2. B–D. Significant reduction in peripheral blood (C) CD8+, but not (D) CD4+ T cells or (B) total white blood cells (mean ± SEM; WT, N = 9; Stat5ab^KO/+, N = 9; Stat3^KO/+, N = 7; Stat5ab^KO/Stat3^KO, N = 6; *p < 0.05, **p < 0.01, ***p < 0.001).

Figure 10. Contact hypersensitivity and metabolic parameters in Dp11(1)/+; Stat5ab ^KO /+ double mutant mice

1. A,B. The significant (A) increase in total white blood cells and (B) decrease in baseline glucose seen in Dp11(1)/+ mice compared to WT mice was reversed in Dp11(1)/+;Stat5ab^KO/+ double mutant littermates (Dp11(1), N = 7; Dp11(1)/Stat5ab, N = 9; WT, N = 10; Stat5ab, N = 8).

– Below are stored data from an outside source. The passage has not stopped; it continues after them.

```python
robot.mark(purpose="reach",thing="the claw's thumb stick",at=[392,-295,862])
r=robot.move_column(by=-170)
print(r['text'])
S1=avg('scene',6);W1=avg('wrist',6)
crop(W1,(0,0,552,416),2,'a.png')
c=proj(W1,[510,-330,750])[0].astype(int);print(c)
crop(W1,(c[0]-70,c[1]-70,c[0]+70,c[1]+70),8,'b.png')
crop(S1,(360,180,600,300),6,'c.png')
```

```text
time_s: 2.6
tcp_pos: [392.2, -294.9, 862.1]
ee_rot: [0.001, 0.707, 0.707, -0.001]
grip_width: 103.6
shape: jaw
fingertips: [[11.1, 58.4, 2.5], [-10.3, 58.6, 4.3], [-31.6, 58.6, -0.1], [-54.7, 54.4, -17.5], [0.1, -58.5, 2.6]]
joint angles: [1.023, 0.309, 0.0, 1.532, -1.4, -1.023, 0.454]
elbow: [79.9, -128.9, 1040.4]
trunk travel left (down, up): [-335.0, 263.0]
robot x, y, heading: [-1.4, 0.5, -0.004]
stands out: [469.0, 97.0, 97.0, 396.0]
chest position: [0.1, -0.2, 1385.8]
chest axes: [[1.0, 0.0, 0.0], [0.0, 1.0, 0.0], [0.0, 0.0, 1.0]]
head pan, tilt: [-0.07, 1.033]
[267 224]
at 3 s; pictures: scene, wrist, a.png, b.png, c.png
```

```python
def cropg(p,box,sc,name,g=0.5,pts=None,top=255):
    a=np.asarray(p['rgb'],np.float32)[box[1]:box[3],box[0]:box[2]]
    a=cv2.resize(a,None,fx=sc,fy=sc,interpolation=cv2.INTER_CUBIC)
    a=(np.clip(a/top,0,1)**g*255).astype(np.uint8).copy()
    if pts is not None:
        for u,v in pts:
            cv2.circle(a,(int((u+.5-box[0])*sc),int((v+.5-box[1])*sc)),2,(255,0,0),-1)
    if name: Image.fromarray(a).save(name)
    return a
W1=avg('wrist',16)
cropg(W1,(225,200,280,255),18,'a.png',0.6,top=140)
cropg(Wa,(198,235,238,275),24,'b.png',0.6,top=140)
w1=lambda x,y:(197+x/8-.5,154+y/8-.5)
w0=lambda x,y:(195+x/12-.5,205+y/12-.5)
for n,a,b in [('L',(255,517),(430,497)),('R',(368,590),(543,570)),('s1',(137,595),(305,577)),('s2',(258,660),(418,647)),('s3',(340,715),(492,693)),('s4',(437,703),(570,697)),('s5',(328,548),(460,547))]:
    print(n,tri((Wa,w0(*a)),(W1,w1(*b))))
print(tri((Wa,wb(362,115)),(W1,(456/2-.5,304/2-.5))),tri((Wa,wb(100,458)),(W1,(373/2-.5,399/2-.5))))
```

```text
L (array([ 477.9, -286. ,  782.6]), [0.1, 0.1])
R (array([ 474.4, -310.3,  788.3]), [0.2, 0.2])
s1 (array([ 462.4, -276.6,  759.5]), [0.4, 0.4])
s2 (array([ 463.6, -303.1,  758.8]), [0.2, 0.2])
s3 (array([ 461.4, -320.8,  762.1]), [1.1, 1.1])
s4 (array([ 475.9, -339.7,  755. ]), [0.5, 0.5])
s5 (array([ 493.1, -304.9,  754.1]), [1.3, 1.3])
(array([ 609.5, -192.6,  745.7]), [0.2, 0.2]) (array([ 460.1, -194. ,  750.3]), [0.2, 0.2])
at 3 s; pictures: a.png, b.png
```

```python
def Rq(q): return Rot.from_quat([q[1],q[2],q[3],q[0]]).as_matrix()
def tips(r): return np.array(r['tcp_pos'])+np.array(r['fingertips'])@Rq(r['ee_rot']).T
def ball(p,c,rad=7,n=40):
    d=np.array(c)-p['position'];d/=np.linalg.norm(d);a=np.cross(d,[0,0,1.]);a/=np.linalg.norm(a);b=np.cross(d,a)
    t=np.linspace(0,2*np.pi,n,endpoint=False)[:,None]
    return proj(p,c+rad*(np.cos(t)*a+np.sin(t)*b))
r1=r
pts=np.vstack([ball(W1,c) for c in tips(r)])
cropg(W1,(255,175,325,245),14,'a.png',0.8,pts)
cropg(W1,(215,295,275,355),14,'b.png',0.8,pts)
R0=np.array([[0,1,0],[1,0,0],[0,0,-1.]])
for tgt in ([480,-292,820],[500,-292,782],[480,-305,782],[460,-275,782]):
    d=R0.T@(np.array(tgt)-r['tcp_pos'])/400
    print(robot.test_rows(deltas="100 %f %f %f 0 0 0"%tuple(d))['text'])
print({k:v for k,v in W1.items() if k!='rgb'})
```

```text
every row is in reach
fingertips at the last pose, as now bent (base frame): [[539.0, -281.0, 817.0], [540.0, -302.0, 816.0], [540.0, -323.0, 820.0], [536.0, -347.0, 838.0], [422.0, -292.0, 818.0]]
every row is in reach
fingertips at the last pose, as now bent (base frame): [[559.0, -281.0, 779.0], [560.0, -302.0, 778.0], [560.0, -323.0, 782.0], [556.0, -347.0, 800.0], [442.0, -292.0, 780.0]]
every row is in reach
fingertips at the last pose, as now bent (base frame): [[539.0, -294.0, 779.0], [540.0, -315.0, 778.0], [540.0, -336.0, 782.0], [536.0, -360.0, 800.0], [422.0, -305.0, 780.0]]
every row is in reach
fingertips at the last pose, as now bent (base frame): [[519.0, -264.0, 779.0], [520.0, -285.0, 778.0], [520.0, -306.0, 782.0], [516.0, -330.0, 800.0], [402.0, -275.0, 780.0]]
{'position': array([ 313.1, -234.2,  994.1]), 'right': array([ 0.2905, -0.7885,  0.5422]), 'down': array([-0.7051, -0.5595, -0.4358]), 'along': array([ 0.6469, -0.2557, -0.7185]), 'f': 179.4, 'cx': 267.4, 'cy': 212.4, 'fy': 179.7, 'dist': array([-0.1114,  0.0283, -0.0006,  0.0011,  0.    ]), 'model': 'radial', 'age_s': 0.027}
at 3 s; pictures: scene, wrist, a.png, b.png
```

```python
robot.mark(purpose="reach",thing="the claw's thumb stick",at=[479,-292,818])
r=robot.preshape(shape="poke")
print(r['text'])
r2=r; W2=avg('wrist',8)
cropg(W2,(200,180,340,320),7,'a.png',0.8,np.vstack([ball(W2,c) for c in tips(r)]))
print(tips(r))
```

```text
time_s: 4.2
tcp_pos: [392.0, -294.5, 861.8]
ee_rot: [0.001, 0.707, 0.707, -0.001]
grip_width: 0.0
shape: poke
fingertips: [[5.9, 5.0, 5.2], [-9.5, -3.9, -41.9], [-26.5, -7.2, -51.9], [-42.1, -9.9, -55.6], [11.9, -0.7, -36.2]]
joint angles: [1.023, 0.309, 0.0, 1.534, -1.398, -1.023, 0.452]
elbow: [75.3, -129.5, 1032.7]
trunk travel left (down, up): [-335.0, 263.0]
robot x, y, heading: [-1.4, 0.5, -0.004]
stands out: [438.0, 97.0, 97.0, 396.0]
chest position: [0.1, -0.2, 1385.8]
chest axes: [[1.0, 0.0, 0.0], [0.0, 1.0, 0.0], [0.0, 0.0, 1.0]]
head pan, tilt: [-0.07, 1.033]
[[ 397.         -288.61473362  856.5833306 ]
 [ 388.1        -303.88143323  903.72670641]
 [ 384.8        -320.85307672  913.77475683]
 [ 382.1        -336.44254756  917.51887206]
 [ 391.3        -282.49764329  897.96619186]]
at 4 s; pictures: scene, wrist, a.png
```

2. C. The trend for increased glucose tolerance seen in Dp11(1)/+ mice compared to WT mice was reversed in Dp11(1)/+;Stat5ab^KO/+ double mutant littermates (Dp11(1), N = 7; Dp11(1)/Stat5ab, N = 9; WT, N = 14; Stat5ab, N = 7; mean ± SEM, *p < 0.05, **p < 0.01, ***p < 0.001).